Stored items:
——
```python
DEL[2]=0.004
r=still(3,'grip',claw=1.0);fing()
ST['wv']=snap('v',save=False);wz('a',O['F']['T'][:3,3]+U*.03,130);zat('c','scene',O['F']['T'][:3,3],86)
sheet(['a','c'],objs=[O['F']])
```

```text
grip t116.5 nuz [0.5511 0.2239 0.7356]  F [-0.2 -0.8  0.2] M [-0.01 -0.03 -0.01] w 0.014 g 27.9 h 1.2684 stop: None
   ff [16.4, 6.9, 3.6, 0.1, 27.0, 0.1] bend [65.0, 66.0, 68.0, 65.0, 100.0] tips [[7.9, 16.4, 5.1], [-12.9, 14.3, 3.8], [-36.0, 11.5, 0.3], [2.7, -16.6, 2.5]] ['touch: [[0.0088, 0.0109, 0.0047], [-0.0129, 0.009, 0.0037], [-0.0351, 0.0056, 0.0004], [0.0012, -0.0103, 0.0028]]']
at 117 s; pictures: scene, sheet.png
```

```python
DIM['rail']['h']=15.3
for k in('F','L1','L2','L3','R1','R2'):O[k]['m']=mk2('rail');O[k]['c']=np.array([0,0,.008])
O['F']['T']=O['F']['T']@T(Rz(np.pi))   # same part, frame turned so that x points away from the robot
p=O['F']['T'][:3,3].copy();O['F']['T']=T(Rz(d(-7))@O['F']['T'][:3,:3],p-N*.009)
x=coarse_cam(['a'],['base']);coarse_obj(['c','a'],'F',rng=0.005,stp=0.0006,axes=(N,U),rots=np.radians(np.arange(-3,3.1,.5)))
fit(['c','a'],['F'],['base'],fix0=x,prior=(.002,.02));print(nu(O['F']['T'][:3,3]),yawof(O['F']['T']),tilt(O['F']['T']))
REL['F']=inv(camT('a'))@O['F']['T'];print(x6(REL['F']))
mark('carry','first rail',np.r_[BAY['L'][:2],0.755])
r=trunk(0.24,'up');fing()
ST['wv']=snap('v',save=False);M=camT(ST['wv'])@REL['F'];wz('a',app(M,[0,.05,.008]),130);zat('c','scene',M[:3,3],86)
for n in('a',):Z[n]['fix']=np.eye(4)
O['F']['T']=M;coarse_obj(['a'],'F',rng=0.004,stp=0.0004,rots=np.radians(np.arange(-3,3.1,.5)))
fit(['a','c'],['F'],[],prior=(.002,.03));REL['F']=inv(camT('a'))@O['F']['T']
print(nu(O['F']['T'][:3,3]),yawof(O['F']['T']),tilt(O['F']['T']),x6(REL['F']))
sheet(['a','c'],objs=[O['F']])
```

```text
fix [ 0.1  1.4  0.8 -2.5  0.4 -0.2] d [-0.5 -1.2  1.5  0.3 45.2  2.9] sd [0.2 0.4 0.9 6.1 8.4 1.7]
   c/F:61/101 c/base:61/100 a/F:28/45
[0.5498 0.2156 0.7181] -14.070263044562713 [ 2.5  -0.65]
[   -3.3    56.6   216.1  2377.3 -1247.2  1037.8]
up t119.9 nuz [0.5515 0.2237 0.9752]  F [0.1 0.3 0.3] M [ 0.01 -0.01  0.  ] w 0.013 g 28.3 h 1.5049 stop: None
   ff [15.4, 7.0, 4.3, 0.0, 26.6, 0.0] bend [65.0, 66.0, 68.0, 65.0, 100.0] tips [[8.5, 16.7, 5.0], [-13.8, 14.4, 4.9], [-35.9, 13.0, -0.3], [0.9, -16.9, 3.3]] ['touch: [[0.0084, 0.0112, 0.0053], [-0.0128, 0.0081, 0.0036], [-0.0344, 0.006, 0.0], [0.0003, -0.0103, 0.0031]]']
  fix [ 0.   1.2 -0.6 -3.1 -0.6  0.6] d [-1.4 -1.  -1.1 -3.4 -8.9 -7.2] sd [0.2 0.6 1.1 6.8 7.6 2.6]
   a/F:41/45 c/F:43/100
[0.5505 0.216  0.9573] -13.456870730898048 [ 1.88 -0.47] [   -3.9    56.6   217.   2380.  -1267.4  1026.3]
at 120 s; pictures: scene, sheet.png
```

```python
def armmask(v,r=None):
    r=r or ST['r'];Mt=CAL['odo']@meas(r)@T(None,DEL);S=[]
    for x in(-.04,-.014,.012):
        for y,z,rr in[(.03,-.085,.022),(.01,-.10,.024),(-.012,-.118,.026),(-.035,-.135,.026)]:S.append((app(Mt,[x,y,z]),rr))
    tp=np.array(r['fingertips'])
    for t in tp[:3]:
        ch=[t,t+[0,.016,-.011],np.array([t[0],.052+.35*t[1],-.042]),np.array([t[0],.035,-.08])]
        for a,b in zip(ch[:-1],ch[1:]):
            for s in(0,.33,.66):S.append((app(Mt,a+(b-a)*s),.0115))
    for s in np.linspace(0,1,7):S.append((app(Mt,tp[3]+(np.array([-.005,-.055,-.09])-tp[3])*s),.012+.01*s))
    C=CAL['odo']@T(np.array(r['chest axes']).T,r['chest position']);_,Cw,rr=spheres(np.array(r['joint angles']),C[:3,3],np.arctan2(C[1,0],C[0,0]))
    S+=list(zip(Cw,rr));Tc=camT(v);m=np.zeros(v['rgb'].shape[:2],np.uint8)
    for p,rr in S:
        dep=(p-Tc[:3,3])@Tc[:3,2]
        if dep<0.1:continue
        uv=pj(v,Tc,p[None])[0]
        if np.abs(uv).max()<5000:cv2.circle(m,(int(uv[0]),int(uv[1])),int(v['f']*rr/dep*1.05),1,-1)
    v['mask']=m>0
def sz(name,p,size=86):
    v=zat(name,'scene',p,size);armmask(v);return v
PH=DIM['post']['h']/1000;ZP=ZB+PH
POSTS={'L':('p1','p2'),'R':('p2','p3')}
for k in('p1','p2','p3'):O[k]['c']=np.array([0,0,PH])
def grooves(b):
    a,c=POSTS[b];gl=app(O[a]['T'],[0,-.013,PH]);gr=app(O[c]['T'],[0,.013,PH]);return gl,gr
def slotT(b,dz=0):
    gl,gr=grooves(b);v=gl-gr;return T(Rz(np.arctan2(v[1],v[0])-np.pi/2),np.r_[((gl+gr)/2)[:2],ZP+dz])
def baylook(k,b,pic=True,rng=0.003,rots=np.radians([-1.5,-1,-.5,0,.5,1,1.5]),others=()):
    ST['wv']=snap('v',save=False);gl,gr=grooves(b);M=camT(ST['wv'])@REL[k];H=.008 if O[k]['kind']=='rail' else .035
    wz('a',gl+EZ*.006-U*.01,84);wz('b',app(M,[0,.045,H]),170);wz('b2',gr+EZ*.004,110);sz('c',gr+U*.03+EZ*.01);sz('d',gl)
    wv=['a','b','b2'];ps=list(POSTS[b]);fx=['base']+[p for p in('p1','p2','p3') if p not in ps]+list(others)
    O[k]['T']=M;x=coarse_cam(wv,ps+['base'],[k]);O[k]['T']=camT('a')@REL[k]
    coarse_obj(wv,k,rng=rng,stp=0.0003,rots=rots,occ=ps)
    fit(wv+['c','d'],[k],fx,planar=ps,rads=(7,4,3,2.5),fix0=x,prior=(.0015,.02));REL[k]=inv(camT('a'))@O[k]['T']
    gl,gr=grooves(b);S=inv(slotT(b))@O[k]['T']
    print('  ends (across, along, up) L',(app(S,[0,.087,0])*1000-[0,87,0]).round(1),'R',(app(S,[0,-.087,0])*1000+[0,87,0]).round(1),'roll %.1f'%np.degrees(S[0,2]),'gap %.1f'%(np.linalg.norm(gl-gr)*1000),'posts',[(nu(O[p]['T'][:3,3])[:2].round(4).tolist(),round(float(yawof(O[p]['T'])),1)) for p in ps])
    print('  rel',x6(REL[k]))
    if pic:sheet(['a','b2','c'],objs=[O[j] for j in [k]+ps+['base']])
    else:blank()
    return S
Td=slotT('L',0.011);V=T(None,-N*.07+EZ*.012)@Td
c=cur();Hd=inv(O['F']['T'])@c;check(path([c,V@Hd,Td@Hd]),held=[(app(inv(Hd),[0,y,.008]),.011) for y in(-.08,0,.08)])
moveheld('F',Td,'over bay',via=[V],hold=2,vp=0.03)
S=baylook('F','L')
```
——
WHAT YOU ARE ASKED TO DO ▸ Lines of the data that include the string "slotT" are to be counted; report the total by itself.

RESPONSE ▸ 3